Thirty Years Under the Sign of the Black Mark

Bathory‘s Under the Sign of the Black Mark turned turned thirty years​ old last month. The album marked the start of Quorthon adding in the epic atmosphere of Manowar and Iron Maiden which would come to fruition on Blood Fire Death. Under the Sign of the Black Mark also happened to be one of the first black metal CDs I ever purchased, which I preceded to play non-stop for about a week until getting bored of it and going back to listening to Altars of Madness.

Under the Sign of the Black Mark saw Quorthon regress from the black metal song structures of The Return……, themselves a linearized version of the riff mazes of Mercyful Fate and Slayer‘s Hell Awaits, into simpler ones reminiscent more of heavy and speed metal that were almost like a simplified, less progressive version of Motorhead. Songs featured distinct verse and chorus riffs that Quorthon’s harshly sung vocals followed in heavy metal style. Like most heavy metal, the songs were too repetitive for repeated listening without boredom resulting. The initial luster and awe wore off Under the Sign of a Black Mark in a few spins unlike Bathory and The Return…….

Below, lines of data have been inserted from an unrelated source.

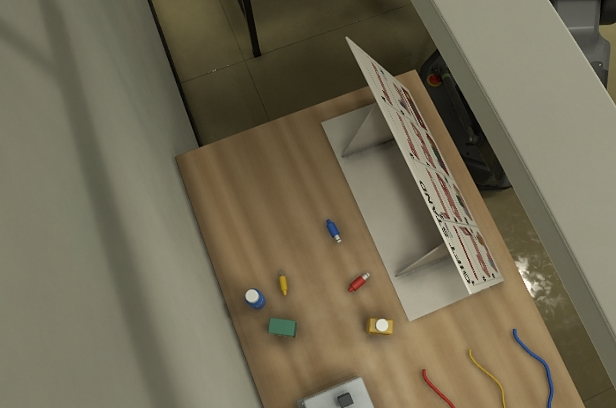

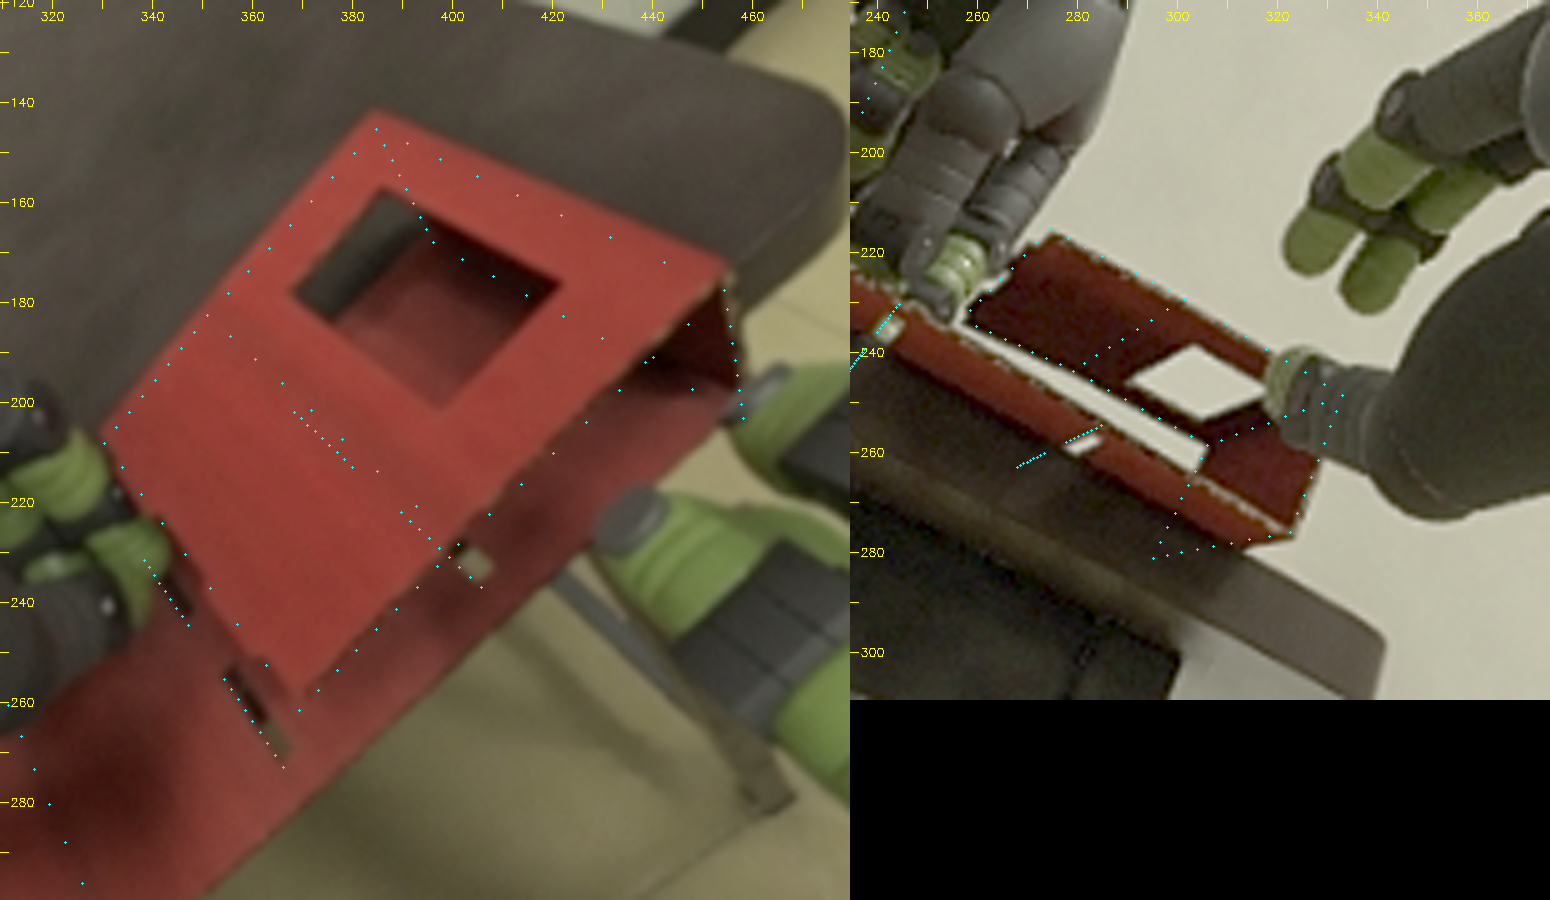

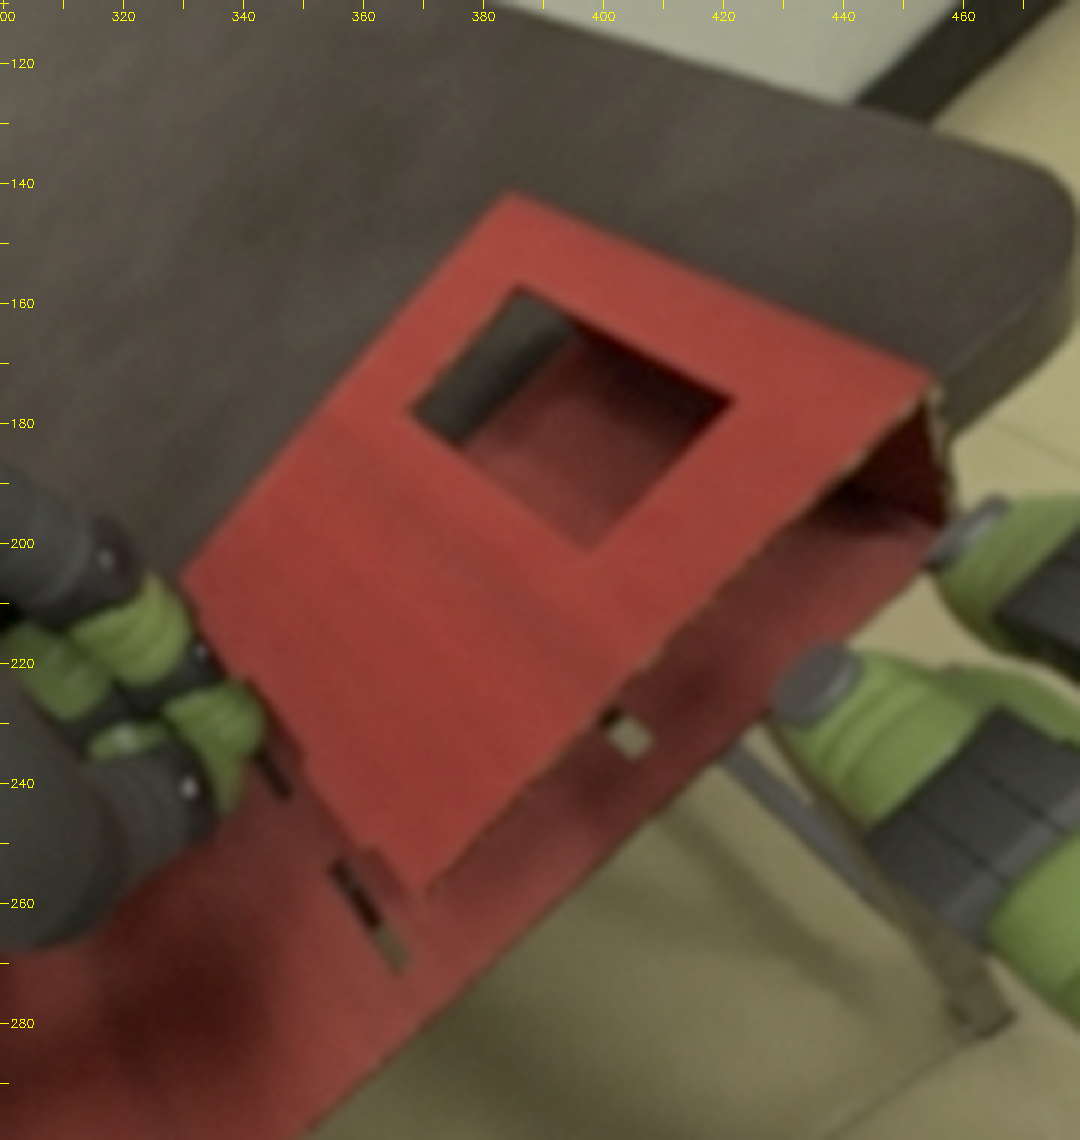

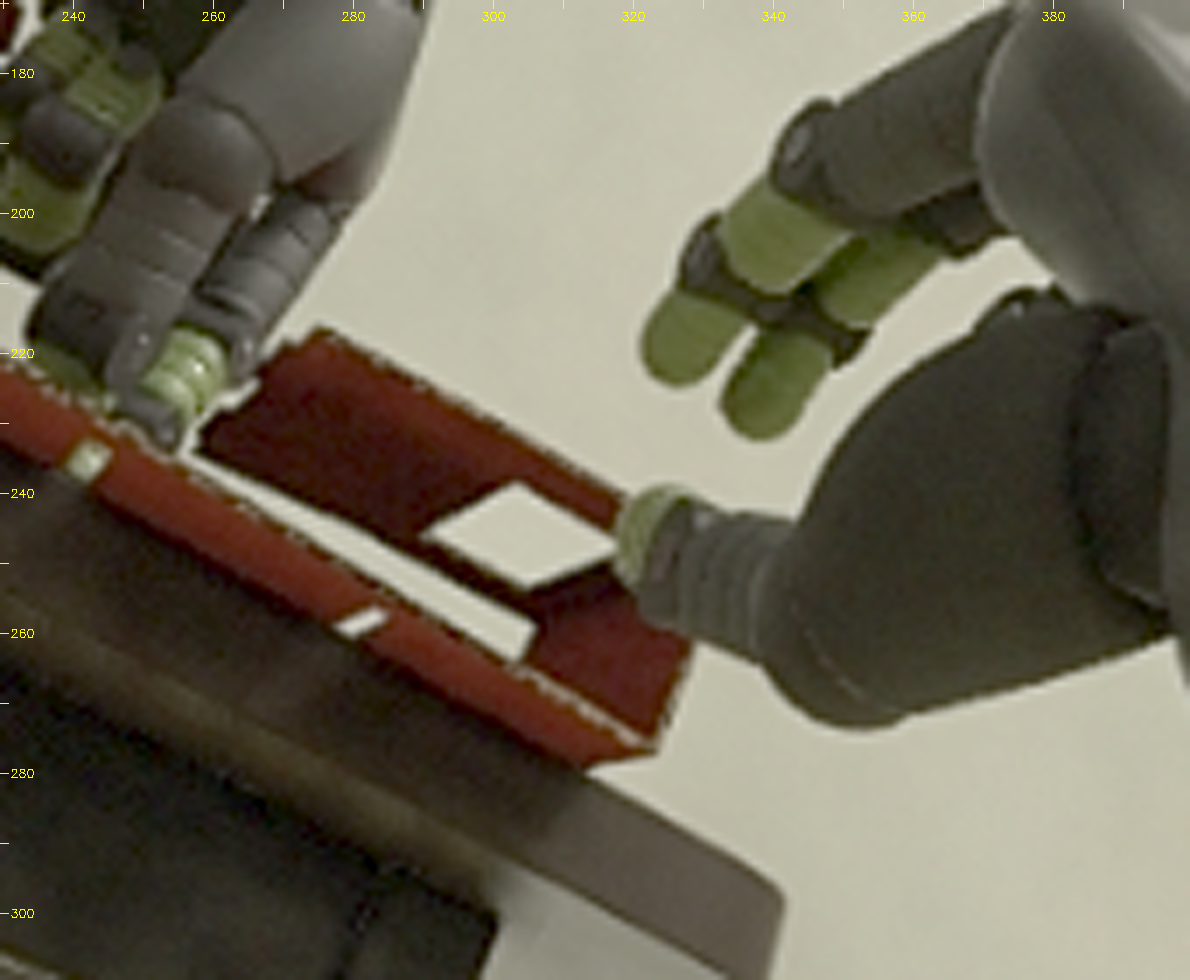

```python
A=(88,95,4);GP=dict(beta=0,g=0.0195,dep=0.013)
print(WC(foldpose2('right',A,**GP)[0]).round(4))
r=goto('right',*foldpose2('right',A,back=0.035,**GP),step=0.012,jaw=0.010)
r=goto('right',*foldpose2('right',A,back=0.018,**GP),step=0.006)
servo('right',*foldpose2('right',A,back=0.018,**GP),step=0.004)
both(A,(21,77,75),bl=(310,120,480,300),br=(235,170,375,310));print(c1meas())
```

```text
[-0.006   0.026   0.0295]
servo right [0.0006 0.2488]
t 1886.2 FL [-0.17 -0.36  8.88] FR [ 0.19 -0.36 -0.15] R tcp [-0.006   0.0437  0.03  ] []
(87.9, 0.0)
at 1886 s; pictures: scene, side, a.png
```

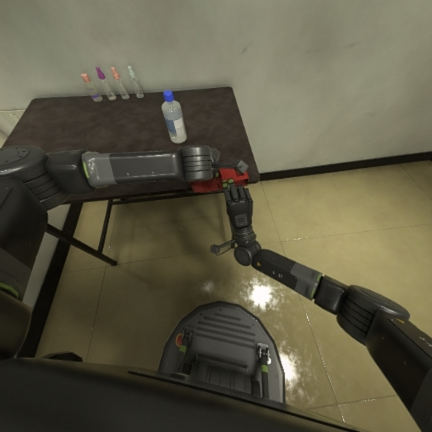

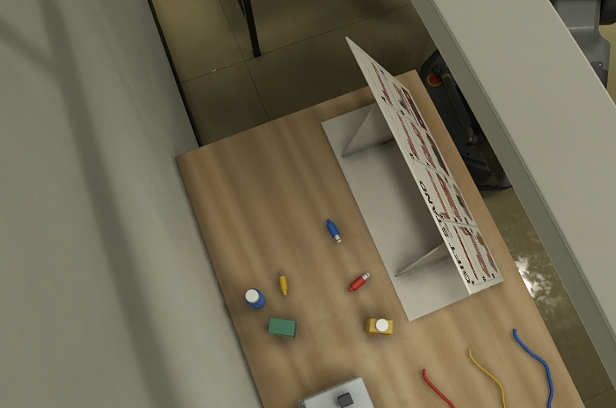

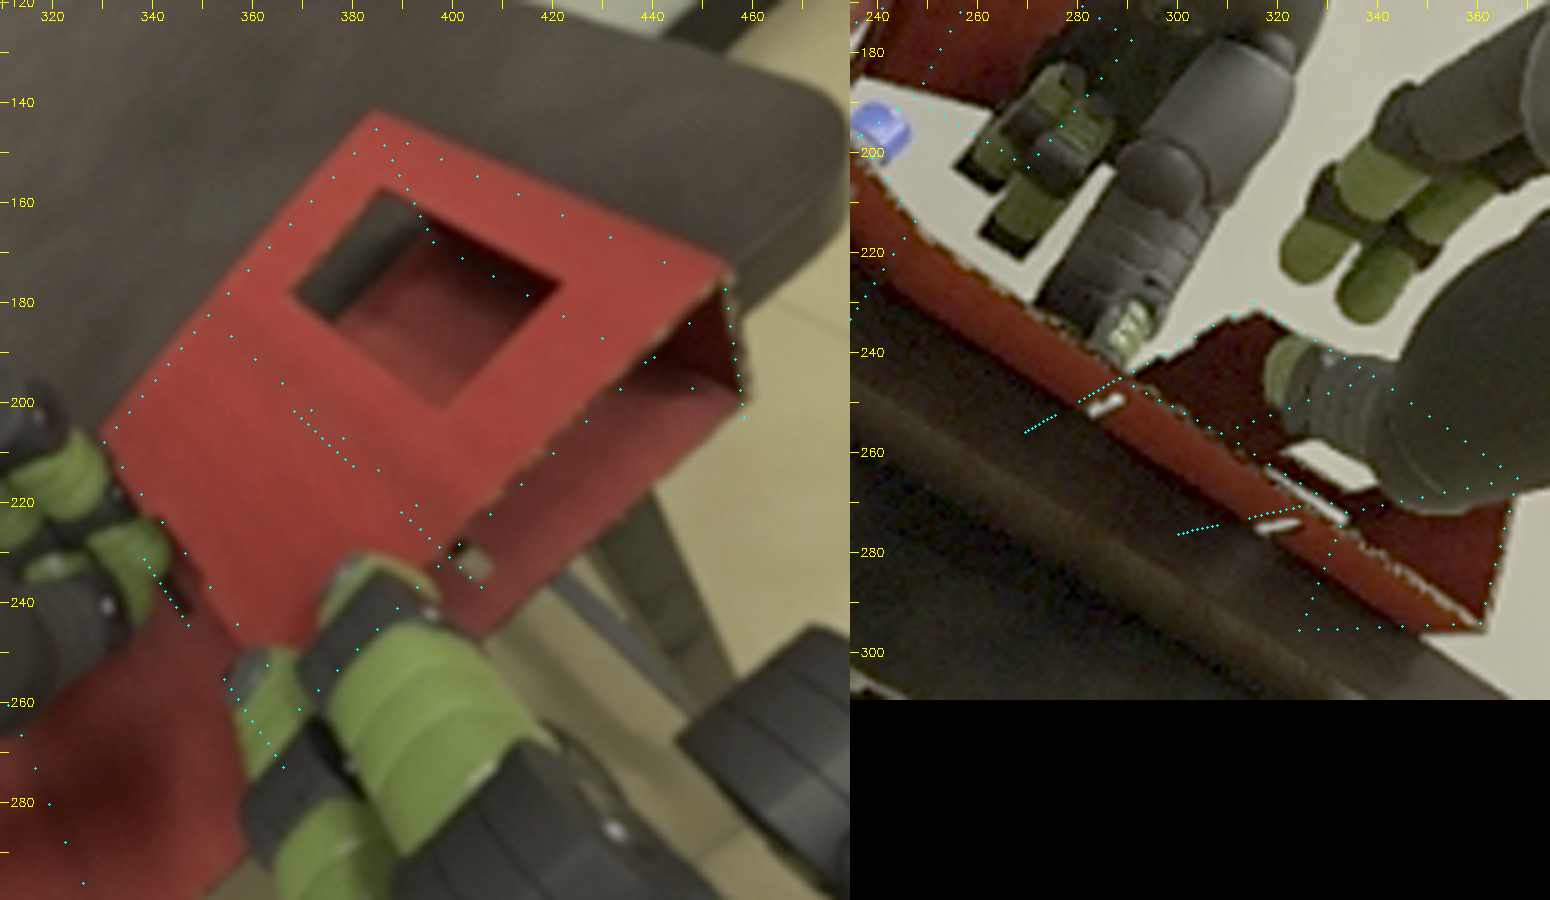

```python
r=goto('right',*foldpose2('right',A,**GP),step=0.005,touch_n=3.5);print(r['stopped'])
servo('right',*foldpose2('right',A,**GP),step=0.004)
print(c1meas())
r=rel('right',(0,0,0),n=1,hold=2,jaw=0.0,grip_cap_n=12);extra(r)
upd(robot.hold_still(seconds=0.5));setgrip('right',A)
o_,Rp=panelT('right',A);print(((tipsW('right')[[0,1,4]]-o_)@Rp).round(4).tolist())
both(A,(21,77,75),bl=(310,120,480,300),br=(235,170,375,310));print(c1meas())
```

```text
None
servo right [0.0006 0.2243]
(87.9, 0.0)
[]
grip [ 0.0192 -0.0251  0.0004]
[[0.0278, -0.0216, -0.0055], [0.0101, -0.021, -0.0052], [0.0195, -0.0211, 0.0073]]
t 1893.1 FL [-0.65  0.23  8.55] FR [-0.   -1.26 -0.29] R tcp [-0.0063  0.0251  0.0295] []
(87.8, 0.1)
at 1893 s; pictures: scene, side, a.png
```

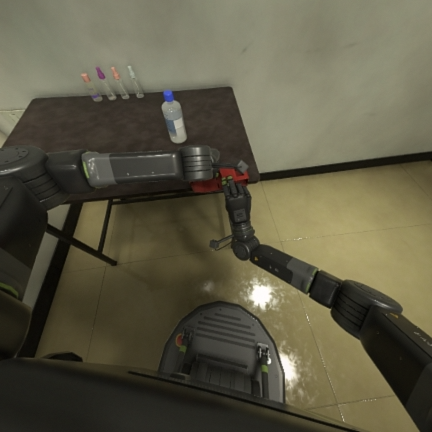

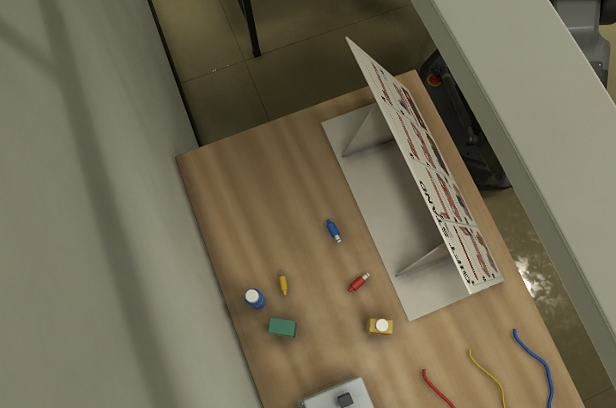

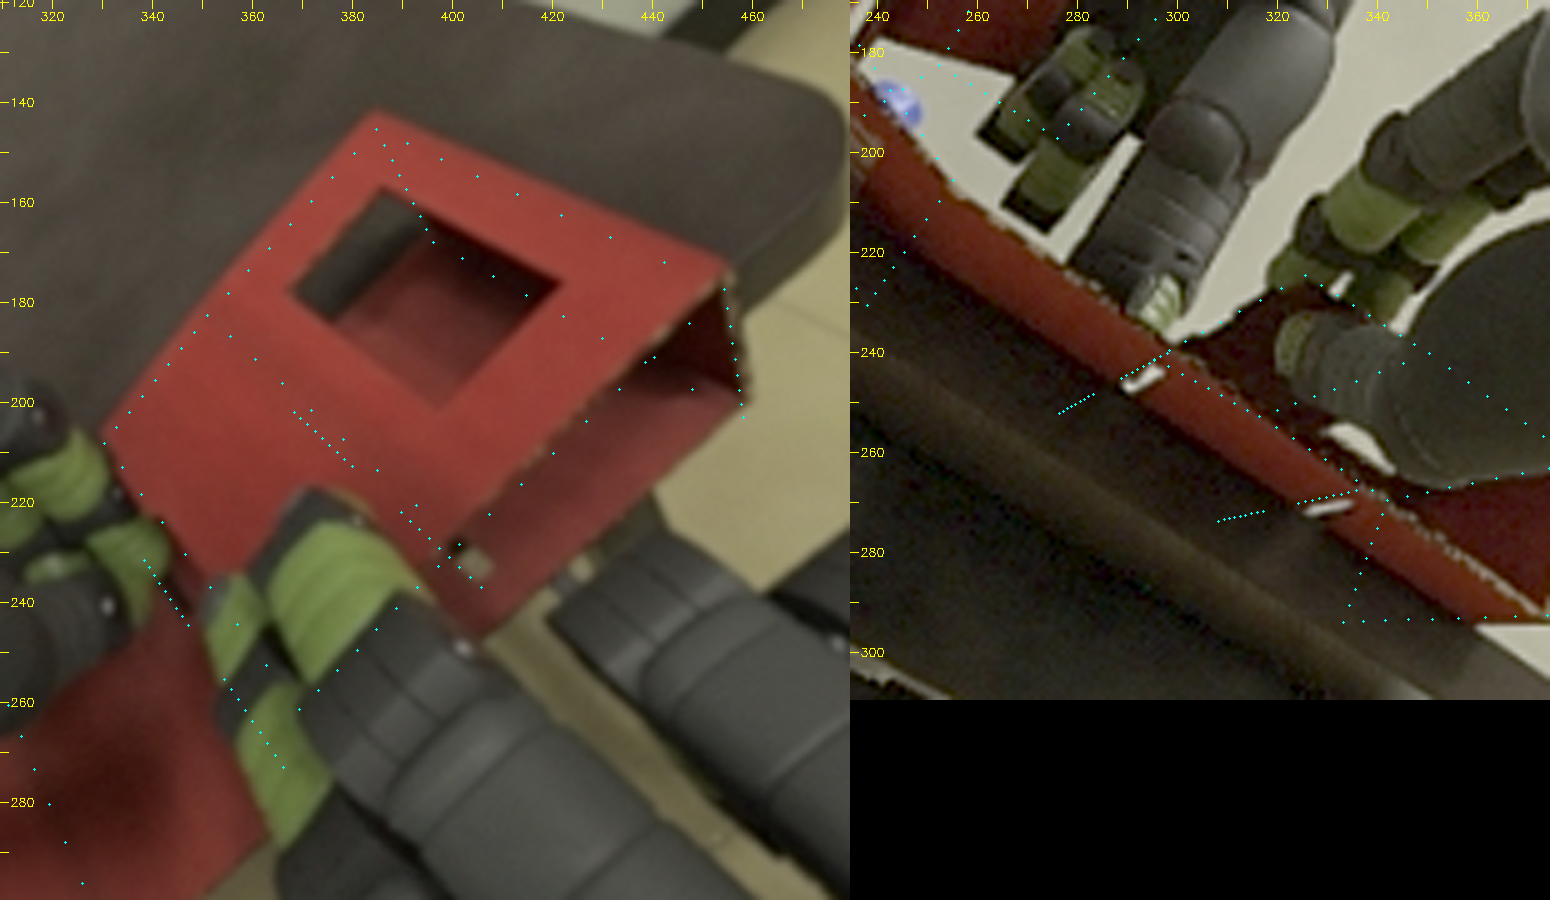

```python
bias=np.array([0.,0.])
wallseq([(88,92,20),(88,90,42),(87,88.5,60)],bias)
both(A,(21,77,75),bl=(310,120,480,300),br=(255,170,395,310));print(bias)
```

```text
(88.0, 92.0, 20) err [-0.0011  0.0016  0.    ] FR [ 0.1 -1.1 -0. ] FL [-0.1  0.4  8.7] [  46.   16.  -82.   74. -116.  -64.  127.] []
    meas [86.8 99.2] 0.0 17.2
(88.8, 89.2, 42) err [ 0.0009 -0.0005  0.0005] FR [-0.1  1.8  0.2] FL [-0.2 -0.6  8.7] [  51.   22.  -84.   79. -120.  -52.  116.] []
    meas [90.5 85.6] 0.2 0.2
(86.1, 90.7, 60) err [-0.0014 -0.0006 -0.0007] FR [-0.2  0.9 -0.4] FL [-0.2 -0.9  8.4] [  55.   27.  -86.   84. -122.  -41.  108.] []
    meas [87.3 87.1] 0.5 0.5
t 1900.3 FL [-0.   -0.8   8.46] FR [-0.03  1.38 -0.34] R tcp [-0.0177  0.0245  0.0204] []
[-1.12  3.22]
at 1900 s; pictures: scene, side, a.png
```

Bathory’s third work was a surface-level metal album only good for for revisiting every couple of years, not for repeatedly playing and critically listening to until you escape your own desires and become a pure, will-less subject of knowing to the music and can truly comprehend the music’s beauty as Schopenhauer would say. No, Under the Sign of the Black Mark was a work that revealed its makers intentions all too soon. Quorthon’s genius was in composing a black metal to lure mainstream metal fans into the underground but doing so left earlier fans of Bathory, Possessed, Slayer, and Mercyful Fate wanting for more depth and less repetition after the initial few listens. Under the Sign of the Black Mark merely aroused the desire to listen to Bathory’s earlier, better material in them. Creating wanton desire is charming and what is charming is no different from what is pornographic in that it leaves the viewer or listener wanting something else whether a puppy of their own, a sexual partner, or a less superficial black metal album such as The Return…… or Ritual.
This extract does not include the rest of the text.